What is the relationship between the degree of a regular graph $k$, the number of verticies $v$ and the existence of cycles with length $n$? I am interested if there is a formula for these relationships. I was looking everywhere but I couldn't find anything. Is there some research regarding this topic or is there just no relationship? There is no specific reason for this question. Just curious.

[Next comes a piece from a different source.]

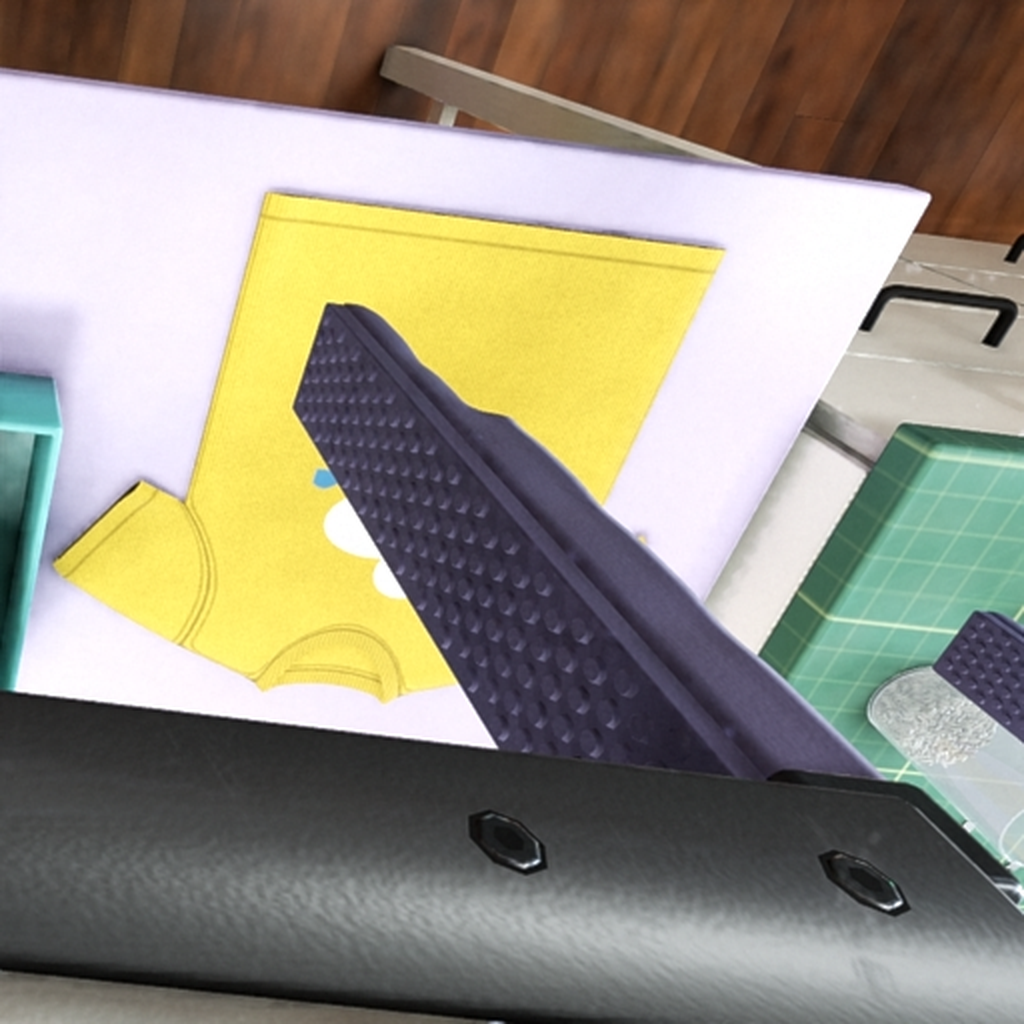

Thank you for your help and time!
 A: The length of the smallest cycle in an $n$-vertex $k$-regular graph is no larger than $2 \log_{k-1} n$; it is open as to whether this bound is tight, in the sense as to whether for $n$ arbitrarily large, is there a $k$-regular graph on $n' \ge n$ vertices where the length of the smallest cycle is at least $(2-o(1))\log_{k-1} n'$. However, for $k$ of the form $k=p^s+1$; $p$ an odd prime, there are explicit constructions that achieve $\frac{4 \log_{k-1} n}{3}$.

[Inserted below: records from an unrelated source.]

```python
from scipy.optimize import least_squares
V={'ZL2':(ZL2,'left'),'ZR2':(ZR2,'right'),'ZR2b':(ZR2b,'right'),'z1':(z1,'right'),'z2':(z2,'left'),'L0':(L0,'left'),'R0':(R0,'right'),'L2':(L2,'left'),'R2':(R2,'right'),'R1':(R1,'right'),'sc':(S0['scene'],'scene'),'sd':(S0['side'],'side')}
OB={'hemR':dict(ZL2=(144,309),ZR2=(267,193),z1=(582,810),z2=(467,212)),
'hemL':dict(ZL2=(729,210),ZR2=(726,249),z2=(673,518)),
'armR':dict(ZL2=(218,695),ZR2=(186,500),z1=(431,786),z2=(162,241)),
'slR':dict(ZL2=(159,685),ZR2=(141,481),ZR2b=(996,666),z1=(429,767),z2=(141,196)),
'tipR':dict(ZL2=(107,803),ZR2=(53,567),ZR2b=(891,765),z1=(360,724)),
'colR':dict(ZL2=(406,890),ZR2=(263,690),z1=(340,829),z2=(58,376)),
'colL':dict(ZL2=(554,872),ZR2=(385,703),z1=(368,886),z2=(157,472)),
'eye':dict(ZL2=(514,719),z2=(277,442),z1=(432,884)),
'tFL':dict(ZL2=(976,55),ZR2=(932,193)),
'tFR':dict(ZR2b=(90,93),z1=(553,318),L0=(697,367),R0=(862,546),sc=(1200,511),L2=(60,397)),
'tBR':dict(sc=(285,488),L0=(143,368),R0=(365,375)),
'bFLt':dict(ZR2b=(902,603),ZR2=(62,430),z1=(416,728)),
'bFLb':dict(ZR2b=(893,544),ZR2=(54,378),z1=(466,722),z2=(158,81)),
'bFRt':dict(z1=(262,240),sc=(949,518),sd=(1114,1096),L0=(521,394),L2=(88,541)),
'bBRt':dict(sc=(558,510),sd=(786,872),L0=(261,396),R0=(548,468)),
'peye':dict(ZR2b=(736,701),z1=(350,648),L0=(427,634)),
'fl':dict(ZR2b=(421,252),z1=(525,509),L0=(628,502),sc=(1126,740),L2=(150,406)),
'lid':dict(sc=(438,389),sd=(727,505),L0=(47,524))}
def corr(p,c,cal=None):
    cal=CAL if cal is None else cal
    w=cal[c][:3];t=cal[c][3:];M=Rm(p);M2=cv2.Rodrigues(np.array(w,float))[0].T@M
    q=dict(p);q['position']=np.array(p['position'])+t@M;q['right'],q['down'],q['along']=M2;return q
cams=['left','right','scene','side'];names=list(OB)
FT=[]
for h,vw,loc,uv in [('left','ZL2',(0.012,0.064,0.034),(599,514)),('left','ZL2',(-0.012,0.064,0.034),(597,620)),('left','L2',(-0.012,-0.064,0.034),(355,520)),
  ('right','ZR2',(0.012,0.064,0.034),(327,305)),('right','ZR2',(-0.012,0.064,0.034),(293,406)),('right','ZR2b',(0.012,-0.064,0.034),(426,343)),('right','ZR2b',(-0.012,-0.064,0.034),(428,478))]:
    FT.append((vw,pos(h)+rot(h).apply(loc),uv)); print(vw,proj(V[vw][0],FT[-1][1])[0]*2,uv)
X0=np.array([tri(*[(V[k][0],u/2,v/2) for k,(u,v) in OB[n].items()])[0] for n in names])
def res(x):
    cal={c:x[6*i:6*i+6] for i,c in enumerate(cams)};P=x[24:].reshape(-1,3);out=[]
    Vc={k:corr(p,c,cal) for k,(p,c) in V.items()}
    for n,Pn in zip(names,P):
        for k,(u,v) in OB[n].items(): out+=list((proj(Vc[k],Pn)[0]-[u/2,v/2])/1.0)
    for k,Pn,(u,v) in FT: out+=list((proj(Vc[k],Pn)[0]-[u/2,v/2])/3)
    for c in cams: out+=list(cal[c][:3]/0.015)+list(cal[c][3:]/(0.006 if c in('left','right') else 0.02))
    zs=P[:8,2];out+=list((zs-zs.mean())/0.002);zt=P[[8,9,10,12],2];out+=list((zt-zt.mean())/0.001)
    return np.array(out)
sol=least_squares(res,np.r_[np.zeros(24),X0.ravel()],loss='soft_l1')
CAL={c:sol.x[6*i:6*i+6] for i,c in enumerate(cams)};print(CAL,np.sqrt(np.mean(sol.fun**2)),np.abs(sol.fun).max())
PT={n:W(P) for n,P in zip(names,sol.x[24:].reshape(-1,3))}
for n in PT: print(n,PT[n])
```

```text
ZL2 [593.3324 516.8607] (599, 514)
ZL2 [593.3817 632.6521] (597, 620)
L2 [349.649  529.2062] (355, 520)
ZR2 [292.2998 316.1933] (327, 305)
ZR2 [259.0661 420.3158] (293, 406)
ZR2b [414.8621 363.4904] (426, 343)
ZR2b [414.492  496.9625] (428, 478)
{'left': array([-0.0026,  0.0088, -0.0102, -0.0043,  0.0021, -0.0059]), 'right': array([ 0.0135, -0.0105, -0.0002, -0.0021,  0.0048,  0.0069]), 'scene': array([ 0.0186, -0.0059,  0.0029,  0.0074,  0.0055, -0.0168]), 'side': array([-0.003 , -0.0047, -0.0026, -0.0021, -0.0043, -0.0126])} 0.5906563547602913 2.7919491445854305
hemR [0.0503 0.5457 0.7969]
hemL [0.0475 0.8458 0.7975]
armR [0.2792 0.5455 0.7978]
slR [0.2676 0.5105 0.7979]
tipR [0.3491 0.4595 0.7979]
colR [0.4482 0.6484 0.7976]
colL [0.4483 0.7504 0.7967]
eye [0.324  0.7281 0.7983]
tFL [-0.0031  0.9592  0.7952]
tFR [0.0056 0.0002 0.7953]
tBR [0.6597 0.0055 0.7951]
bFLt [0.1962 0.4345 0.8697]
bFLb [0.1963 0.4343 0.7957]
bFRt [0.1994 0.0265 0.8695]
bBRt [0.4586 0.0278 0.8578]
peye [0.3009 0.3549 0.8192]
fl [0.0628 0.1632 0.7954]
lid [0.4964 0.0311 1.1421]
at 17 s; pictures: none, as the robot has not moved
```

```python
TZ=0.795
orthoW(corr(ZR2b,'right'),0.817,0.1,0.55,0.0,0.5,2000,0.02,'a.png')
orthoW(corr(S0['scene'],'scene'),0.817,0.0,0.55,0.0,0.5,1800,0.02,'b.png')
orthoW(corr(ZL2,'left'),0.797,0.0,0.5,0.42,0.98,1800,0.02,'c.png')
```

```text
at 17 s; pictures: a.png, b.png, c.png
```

Furthermore, let $H_i$; $i=1,2,\ldots$ be the following matrix polynomial:
$H_1(A) = A$; $H_2(A) = A^2-kI$; $H_{2i+2}(A) = AH_{2i+1}(A)-kH_{2i}(A)$.

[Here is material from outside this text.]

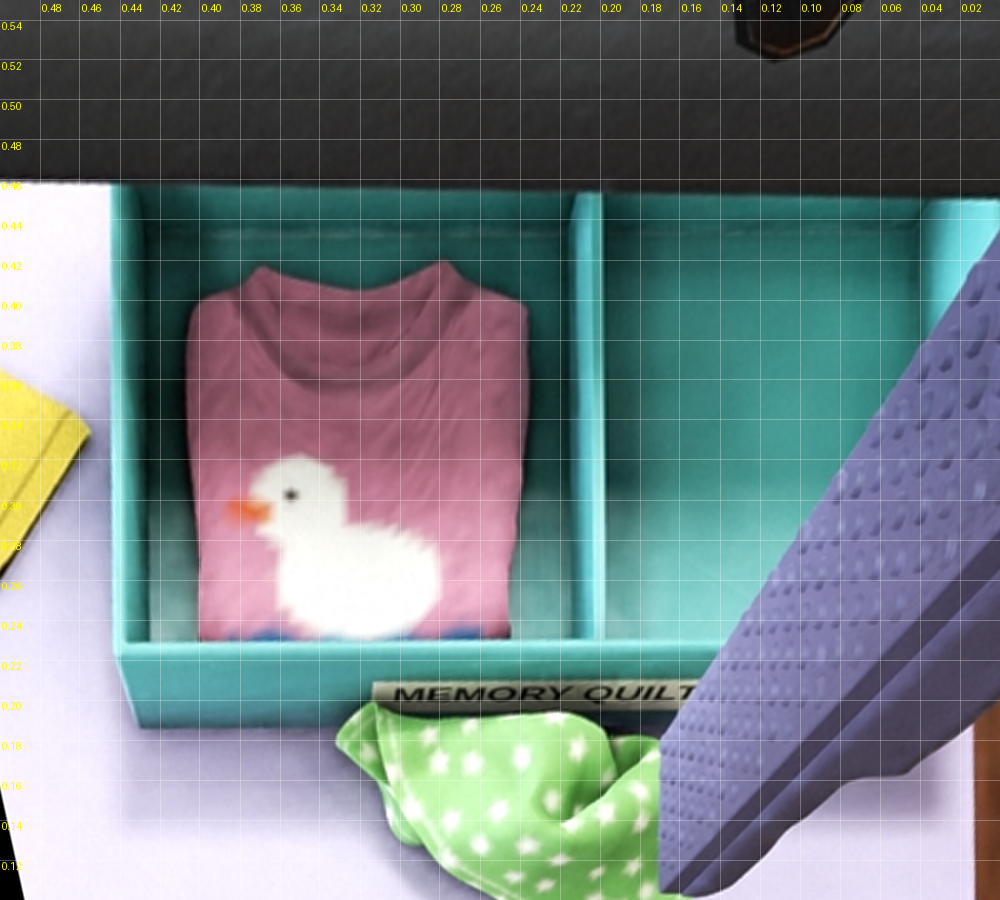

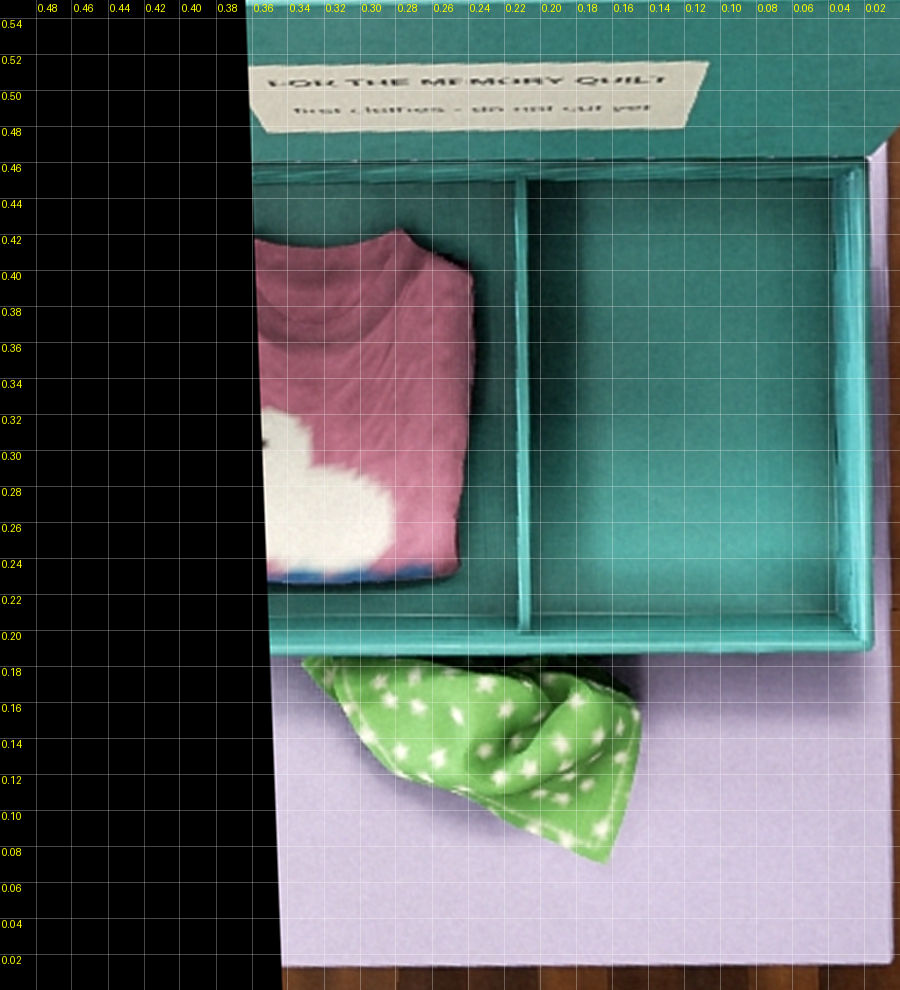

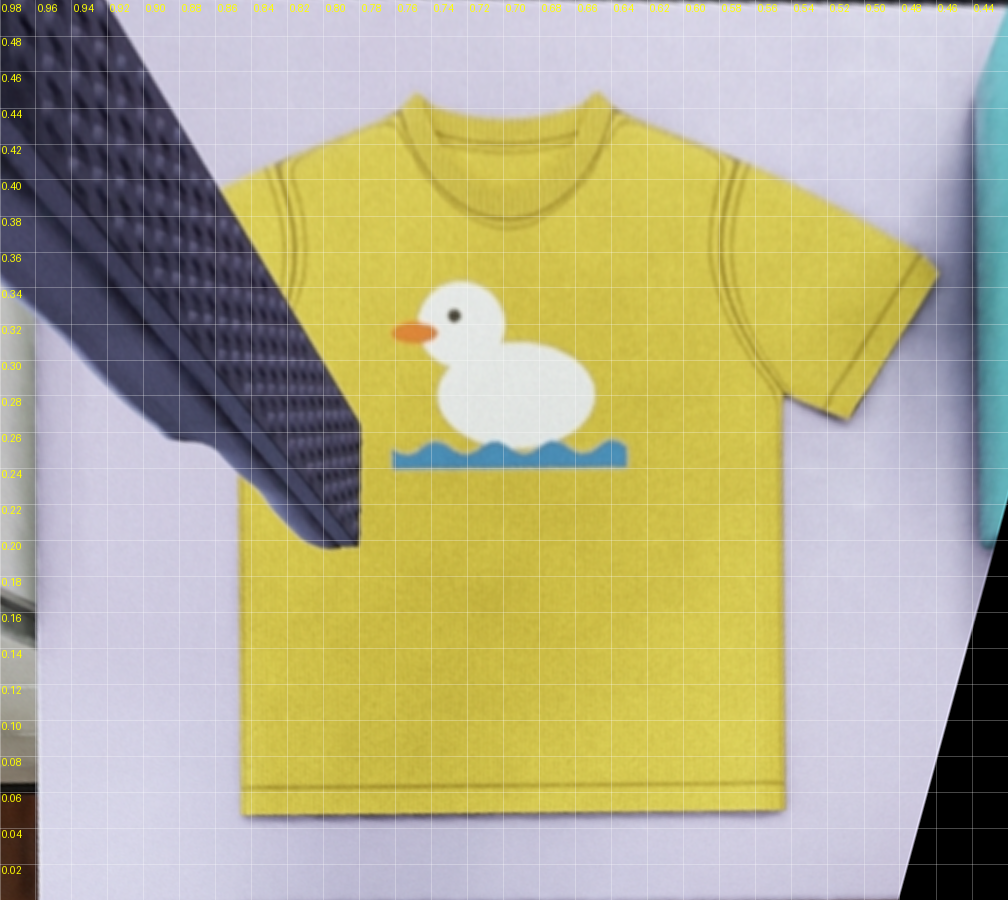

Then if $A$ is the adjacency matrix of a $k$-regular graph, then $H_i(A)$ is a matrix where the largest eigenvalue is $k(k-1)^{i-1}$, and the sum of its nonzero entries counts the number of closed walks of length $i$. As $H_i(A)$'s largest eigenvalue grows exponentially with $k(k-1)^{i-1}$ it follows that the number of closed walks of length $i$ grows exponentially
in pace with $k-1$ [even for $k$-regular graphs on $n$ vertices where the number of closed walks of length $i$ is 0 for all $i$ up to $\log_{k-1} n$ or so.]